Wednesday, November 26, 2008

CSIR Silences and Suspends Top Water Scientist

Dr Anthony Turton, who delivered a very disturbing presentation at the SAFCEI National Conference in Rosettenville in April this year, has just been suspended by the CSIR. Dr Turton spoke on the “water crisis” in SA and the mining operations in Gauteng in exacerbating the crisis.

We have been informed that Dr Turton has been suspended by the CSIR (see CSIR statement) prior to delivering an address entitled, “Three Strategic Water Quality Challenges that Decision-Makers Need to Know About and How the CSIR Should Respond”, which was intended to be delivered as the Keynote Address at “A Clean South Africa” CSIR “Science Real and Relevant” Conference on the 18 November 2008.

CSIR Silences and Suspends TOP Water Scientist - Environment South Africa - NEWS - FORUMS - ARTICLES - LEGISLATION:
DR. ANTHONY TURTON WAS SUSPENDED WITH IMMEDIATE EFFECT FROM THE CSIR ON FRIDAY, THE 21ST OF NOVEMBER, 2008 AND HE HAS BEEN INSTRUCTED TO VACATE THE PREMISES. THE REASON FOR THE SUSPENSION WAS FOR ALLEGEDLY BRINGING THE CSIR INTO DISREPUTE THROUGH HIS WRITING AND FOR FAILING TO OBEY A LAWFUL INSTRUCTION.

This action comes just days after he was due to deliver his Keynote Address at a high profile conference but was not present at the conference and was more than likely prevented (or threatened) from attending the conference.

So much for our taxes at work !!! The CSIR is funded by public funds and Dr Turton's work was to reveal serious problems with Water in South Africa which clearly the current ANC regime do not want made public.

It is time for the public to stand up and ACT against this gross violation of Democratic and Constitutional Rights. Clearly the powers that be do NOT want you to know that you and your family are being slowly poisoned by greedy corporations and government officials.

Please go here to sign the petition against his suspension.

2 comments:

Unknown said...

I am unable to comment on environmental issues in SA let alone the intricacies of general politics and the sensitivities of water politics.

I live on the driest inhabited continent on earth which is going through its driest period since white settlement and since records have been kept. Now we have had some doozies of droughts before but nothing like this.

Our major water system is the Murray-Darling whose tributaries involve four states. We have abused that river. Water allocations to irrigators across the years have exceeded the amount of water that there was to give. We have a huge agricultural enterprise in Queensland up near the headwaters of the M-D system which has had huge earthmoving works undertaken on it. This has meant that huge amounts of water no longer spread out over a vast flood plain enabling farmers who are nowhere near the river channel to graze their sheep and cattle, etc. Consequently, there is less water flowing down into the Darling River (NSW), thence to the Murray (NSW-Vic-SA) and out into Lake Alexandrina. At the mouth of the Murray near Lake Alexandrina lies the Coorong. There is an Aussie movie of some years back - Storm Boy - which was filmed in the Coorong. The Coorong now is virtually dead, DEAD. It may never come back. The mouth of the Murray is silted up and there is talk of using sea-water to flush it out.

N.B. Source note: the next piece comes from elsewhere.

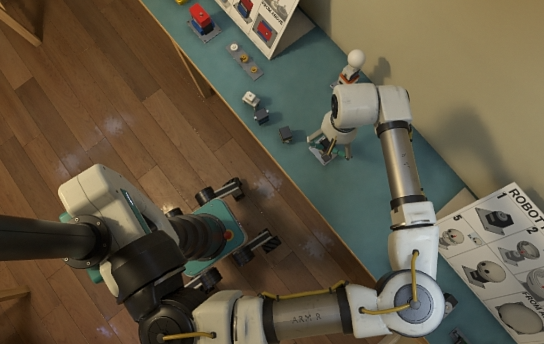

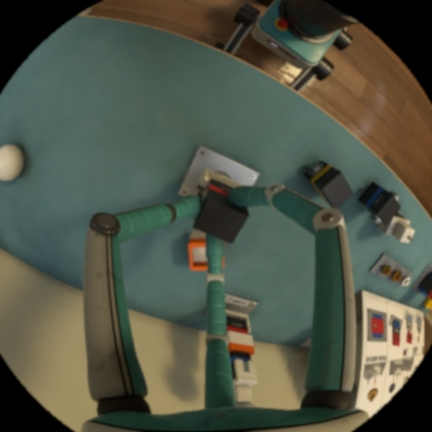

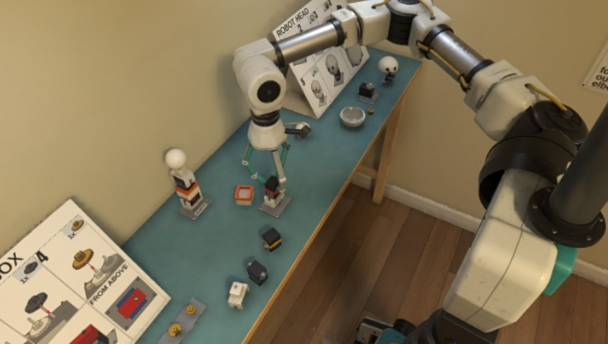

In my state of Victoria, which - because of its temperate climate - has been a virtual food bowl dependent on irrigation there is now serious discussion that resources will only be put into eastern Victoria. Small towns are dying and dead in Western Victoria.

Down on Bass Strait at Wonthaggi, the Victoria govt plans to build a huge desalination plant, Australia's first. Go to the website of Watershed Victoria for more on this. As well, visit Plug the Pipe where protests and arrests continue regarding the govt's north-south pipeline which involves renewal and upgrading of irrigation channels which will be more efficient and - in theory, at least - make available more water. The excess over what was available before will be fed into a reservoir for Melbourne's usage.

This is a fraction of the story in one state only.

Friends of mine in NSW are involved in the establishment of the Australian Water Network. They met with Maude Barlow (if you don't know Maude, please check her out - wonderful, influential bundle of energy) in Sydney after her visit to Melbourne for the Melbourne Writers Festival promoting her book, Blue Covenant. I spoke to her here.

So if your CSIR man has trodden on toes re water, it is unsurprising. Not unknown here - but perhaps not so severe. And I recall that in South Africa, your former president displayed some amazing deniability about AIDS, its causes and its alleviation. If that is possible, then environmental deniability is also possible.

And I hope that those who read this will become active, for the sake of humanity and in testimony of what our Creator intended in caring for this planet.

Blessings and bliss

Steve Hayes said...

Miss Eagle

One of the things Andrew Turton said at the SAFCEI conference earlier in the year was similar - that South Africa borrowed from one river to replenish another, but that we have reached the limit of what is possible in that way.

Also, that mining has caused many rivers to be polluted, and the cost of closing worked out mines safely was more than the cost of developing them in the first place.